Though Rocklin could not be reached for comment because of a family emergency, Thomas Baker, the UI associate dean of students, said Kiroff’s situation was unique because the perpetrator hadn’t been caught and authorities were asking for the public’s help.

The UI police, which originally requested the advertisement, have not asked the university to run another one. If police asked the university for help again, Baker said, the school would oblige.

Iowa City police Sgt. Troy Kelsay said the reason the UI ran the ad is exactly the situation officers are facing: Perpetrators are not being caught, and police need the public’s help.

Charles Green, the assistant vice president for the UI police, said his department requested the advertisement last semester after an outcry from parents.

“At that time, it was new and fresh, this idea that young men were being attacked downtown,” he said. “We thought it was appropriate to address the barrage of concern at that time.”

Baker said the UI officials could take disciplinary action if they find out an attacker is a student. But the suspects may not be students, and most perpetrators are not caught.

“We prefer prevention,” he said.

Prevention, university officials agreed, means a focus on eliminating binge drinking among students.

“Ultimately, one of the things we are trying to change is to eliminate not only the heavy drinking but to eliminate violent incidents,” Baker said.

Officials noted UI police have sent out a number of releases to students regarding off-campus safety in the last year. While many of these newsletters have placed a focus on safety for women, UI police distributed an e-mail in November 2008 addressing attacks on males downtown, Green said, and it included safety tips that are applicable to everyone.

Baker said the UI is taking male-on-male violence seriously: “It doesn’t matter who the victim is. Violence will not be tolerated.”

But he conceded the UI’s primary concern has been with violence against women.

In response to a wave of attacks on women on campus and in downtown and the surrounding area beginning in the fall of 2007, UI police instituted Nite Ride — a service that gives females a free ride home from downtown and UI buildings. Officials also started numerous informational campaigns regarding sexual harassment.
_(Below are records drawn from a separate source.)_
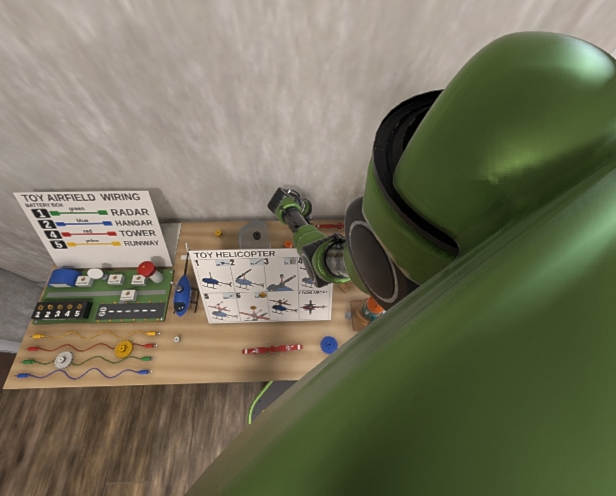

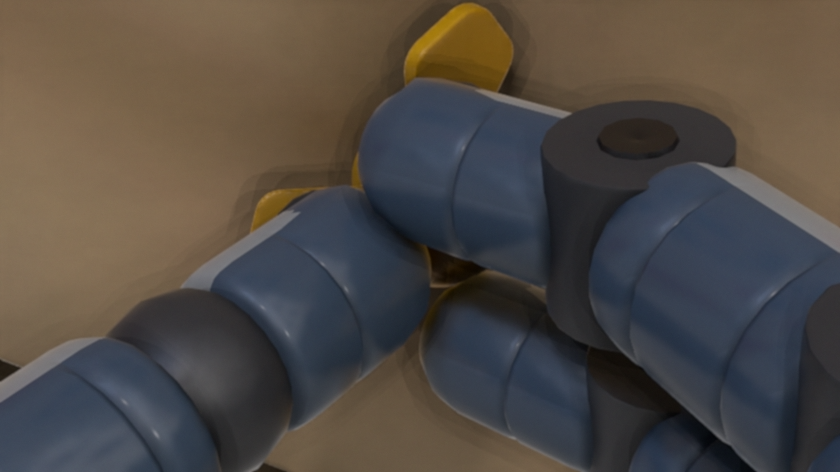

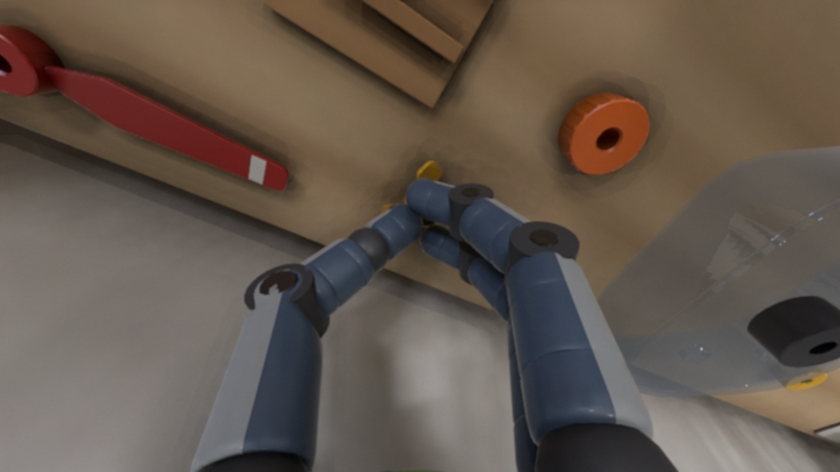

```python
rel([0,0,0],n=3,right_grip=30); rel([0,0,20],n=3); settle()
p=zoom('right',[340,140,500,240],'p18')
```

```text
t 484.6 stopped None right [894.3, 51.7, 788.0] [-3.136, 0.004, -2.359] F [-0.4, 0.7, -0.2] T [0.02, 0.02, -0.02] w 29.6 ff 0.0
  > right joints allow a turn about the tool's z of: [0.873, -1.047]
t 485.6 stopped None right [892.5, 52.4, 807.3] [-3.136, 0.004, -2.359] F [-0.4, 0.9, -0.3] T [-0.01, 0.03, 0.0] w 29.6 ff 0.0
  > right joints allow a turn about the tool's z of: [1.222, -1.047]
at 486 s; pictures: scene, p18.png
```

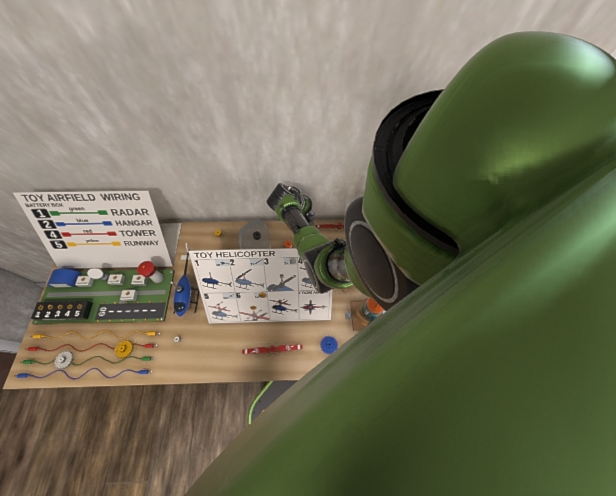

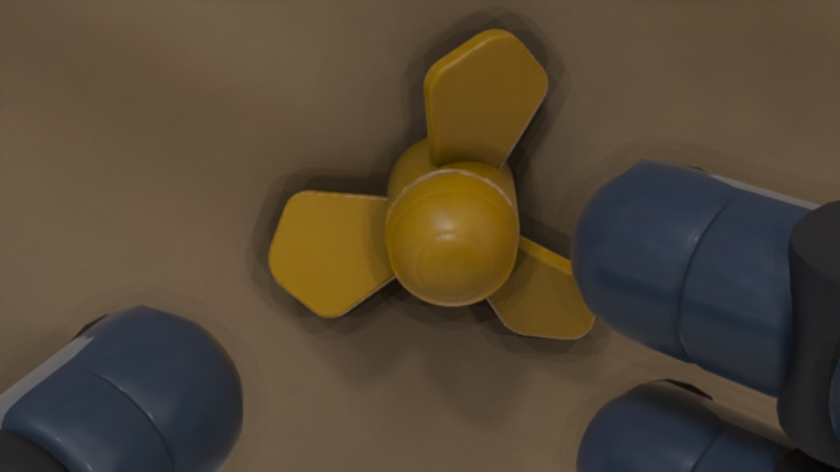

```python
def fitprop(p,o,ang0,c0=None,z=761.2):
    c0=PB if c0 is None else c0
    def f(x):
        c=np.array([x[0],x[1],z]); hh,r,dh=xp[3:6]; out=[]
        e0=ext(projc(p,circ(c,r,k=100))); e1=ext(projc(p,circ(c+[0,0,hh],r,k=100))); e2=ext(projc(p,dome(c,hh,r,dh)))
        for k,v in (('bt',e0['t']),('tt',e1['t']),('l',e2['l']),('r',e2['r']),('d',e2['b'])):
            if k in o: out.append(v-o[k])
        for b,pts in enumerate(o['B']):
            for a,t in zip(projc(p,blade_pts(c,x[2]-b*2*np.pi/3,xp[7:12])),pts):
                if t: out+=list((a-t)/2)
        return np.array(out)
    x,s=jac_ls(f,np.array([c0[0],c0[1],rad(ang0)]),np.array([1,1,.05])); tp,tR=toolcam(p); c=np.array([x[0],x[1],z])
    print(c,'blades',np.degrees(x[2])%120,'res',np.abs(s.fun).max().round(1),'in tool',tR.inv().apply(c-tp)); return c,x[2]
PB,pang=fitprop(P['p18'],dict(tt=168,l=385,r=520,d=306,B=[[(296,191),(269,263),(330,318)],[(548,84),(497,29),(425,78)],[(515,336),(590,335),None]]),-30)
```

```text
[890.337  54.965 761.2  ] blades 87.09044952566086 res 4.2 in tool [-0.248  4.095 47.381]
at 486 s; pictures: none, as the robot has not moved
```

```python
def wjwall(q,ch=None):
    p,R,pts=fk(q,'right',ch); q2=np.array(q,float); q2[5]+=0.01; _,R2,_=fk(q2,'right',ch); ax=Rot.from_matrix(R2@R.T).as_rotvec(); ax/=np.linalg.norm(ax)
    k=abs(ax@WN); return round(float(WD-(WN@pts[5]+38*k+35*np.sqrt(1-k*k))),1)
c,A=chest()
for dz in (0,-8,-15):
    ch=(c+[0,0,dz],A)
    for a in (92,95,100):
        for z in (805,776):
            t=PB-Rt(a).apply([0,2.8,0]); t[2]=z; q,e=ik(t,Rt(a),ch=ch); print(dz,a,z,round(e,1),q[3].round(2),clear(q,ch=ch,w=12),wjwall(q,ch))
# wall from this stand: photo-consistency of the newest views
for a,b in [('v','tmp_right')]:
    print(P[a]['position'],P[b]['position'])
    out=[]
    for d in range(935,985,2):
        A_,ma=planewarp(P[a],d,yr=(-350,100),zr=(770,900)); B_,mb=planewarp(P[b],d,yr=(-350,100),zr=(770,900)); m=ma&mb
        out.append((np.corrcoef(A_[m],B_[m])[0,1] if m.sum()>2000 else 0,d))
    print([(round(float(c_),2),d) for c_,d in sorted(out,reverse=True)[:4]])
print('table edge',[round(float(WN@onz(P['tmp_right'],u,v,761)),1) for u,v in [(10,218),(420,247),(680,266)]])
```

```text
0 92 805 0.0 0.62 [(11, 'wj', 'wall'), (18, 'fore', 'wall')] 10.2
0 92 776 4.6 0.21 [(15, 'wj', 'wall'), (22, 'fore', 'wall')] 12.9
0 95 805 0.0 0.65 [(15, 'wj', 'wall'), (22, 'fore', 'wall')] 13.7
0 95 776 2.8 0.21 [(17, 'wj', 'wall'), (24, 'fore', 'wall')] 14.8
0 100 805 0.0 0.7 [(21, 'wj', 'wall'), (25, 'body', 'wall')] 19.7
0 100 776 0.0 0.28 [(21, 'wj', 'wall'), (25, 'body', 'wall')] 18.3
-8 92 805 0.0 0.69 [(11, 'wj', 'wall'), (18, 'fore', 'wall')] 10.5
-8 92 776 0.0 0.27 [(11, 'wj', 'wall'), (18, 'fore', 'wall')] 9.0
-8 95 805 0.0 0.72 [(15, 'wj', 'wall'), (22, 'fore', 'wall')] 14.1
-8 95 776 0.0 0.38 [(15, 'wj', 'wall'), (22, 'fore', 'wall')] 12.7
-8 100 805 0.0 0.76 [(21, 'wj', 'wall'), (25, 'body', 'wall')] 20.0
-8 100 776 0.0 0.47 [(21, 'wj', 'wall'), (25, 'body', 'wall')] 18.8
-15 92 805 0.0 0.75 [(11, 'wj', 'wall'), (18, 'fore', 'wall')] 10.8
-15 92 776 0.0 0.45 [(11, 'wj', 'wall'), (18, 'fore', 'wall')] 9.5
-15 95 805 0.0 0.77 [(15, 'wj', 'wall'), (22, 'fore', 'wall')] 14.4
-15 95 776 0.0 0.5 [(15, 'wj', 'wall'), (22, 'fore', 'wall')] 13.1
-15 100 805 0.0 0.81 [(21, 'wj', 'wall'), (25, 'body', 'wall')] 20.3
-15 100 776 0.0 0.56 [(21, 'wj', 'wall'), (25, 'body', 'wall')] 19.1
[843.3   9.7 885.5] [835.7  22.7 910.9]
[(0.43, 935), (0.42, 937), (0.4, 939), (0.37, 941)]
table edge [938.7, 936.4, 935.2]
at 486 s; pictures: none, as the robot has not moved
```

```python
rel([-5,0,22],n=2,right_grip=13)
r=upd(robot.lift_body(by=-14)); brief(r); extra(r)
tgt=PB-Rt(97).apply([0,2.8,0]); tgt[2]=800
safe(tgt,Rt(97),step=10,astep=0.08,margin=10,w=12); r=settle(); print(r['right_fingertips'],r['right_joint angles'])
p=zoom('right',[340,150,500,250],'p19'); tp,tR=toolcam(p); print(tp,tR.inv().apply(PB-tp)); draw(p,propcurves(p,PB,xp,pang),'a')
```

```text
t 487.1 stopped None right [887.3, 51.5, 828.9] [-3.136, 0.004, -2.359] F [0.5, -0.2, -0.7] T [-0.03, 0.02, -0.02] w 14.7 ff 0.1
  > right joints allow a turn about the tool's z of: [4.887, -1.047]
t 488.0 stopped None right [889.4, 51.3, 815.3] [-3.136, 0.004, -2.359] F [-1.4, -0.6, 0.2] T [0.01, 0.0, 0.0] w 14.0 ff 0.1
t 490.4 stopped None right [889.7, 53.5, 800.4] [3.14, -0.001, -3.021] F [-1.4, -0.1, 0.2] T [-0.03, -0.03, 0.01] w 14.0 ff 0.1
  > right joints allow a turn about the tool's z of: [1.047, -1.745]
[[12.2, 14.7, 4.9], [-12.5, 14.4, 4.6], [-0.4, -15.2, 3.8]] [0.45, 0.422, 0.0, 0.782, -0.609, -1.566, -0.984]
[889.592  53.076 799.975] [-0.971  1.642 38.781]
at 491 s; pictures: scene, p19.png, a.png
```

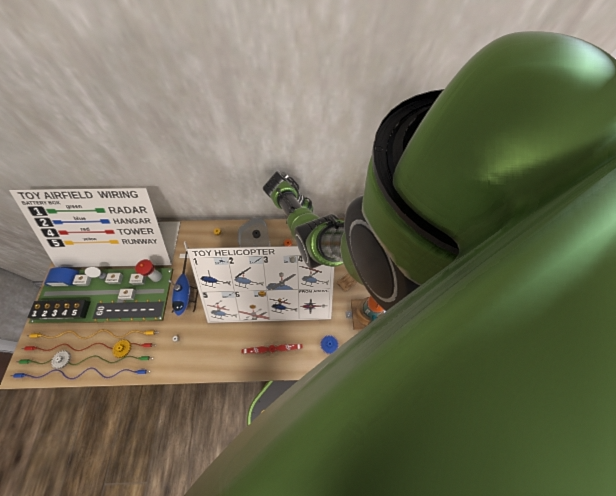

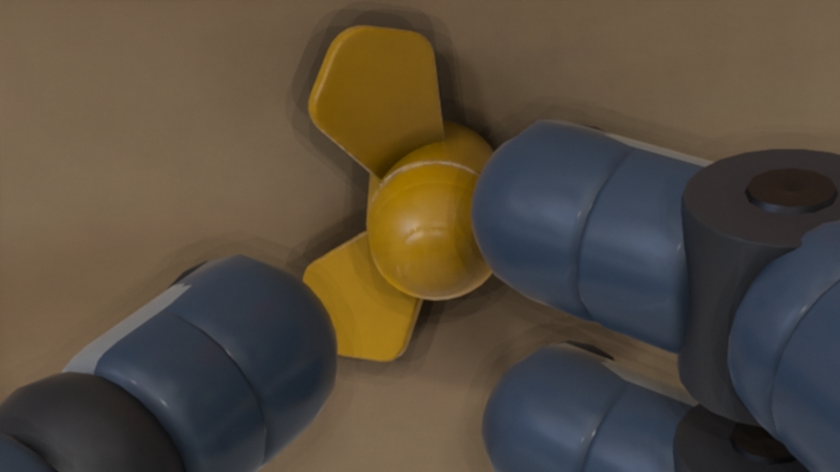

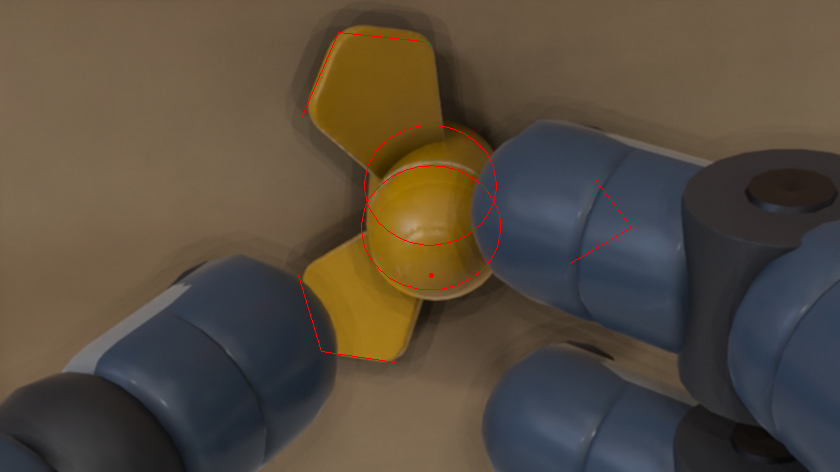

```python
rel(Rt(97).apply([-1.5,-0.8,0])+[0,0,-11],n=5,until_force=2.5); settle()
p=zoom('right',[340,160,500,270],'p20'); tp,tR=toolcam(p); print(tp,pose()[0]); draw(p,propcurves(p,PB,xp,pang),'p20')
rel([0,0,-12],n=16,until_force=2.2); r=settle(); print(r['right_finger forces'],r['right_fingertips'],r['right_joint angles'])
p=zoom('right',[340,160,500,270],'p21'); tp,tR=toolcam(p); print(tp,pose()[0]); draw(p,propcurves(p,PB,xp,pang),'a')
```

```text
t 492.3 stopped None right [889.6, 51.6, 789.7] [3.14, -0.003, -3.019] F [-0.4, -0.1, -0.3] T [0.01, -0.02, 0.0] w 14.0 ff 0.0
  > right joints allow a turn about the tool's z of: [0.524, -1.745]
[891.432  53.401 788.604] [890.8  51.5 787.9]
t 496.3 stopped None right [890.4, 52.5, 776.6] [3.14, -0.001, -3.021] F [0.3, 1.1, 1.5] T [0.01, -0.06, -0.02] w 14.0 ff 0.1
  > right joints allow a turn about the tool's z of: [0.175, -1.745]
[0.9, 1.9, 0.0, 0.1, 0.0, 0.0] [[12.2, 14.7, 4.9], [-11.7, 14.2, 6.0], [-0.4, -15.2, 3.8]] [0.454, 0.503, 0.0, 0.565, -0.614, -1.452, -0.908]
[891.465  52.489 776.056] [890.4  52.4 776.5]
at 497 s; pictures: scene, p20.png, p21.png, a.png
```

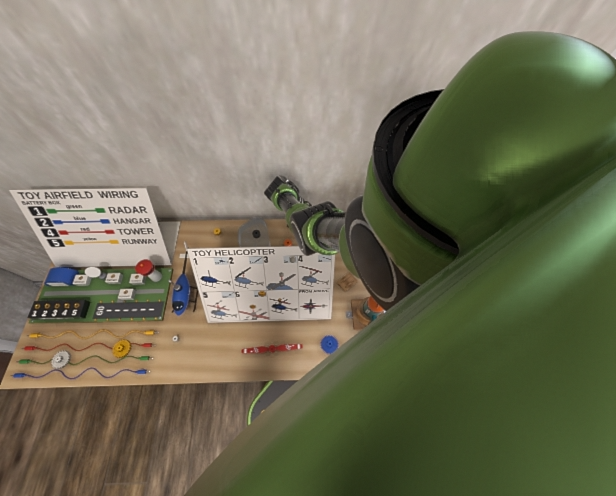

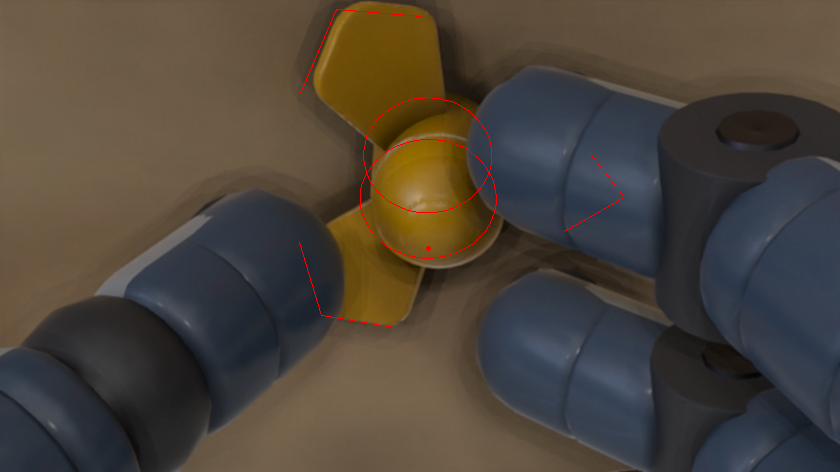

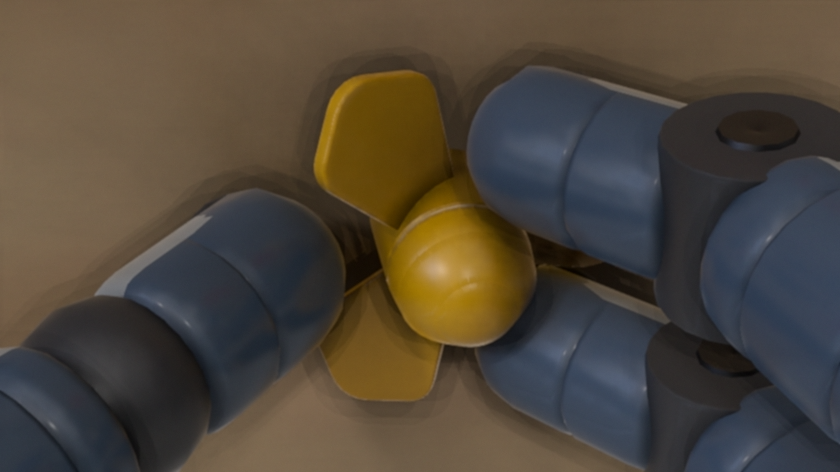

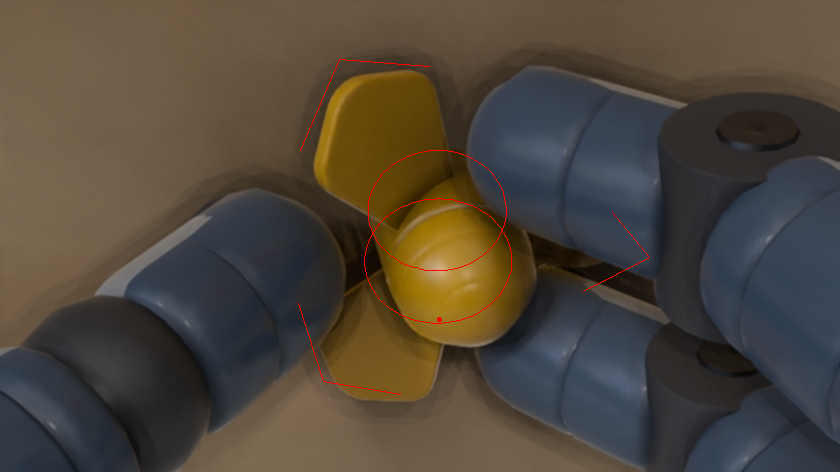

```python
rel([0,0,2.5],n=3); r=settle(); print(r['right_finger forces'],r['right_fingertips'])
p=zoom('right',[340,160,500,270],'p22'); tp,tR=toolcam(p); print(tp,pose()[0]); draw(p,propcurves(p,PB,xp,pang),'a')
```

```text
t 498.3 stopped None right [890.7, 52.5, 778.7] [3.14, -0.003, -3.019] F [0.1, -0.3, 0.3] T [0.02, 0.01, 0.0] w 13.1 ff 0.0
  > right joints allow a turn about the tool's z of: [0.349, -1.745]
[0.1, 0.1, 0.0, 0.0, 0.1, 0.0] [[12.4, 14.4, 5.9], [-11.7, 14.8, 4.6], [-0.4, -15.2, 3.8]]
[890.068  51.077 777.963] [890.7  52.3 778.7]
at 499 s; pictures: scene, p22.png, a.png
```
No similar programs exist to raise awareness about assaults on men, and school officials said they have no plans to institute one.

But, officials say, the problem may be out of the university’s control: No assault has happened on campus, and ultimately, it is up to students to make their own decisions.

“We blanket incoming students with information,” Baker said, and university officials attempt to address bystander culture. “But the key is when the moment occurs, when someone witnesses something, individuals need to do the right thing. We can’t do it for them.”

Some people have asked why the UI police do not open Nite Ride to men, given the recent violence — especially because many other universities provide services for both sexes. Green said the UI police has no plans to create a van for men because of issues involving liability and safety for women.

“A remedy that addresses one type of crime may not be a remedy for another type,” he said.
UI freshman Amy Tiffany said she may be less likely to use Nite Ride if men were allowed in the vans.

Outgoing UI Student Government President Maison Bleam said representatives spent a large part of last semester trying to open Nite Ride to men. Upon realizing it wasn’t feasible, UISG began working to launch a SafeRide bus service to residential neighborhoods, which, if officially approved, could launch next fall.

The Iowa City City Council plans to hold a work session addressing the issue of male-on-male violence, and there may be a public meeting, said Iowa City Mayor Regenia Bailey. Those sessions have not yet been scheduled.

While city and UI officials could not cite specific ways to mitigate the violence, they agreed it’s a problem that must be addressed.

“This is a community problem,” Kelsay said. “And it is a big deal.”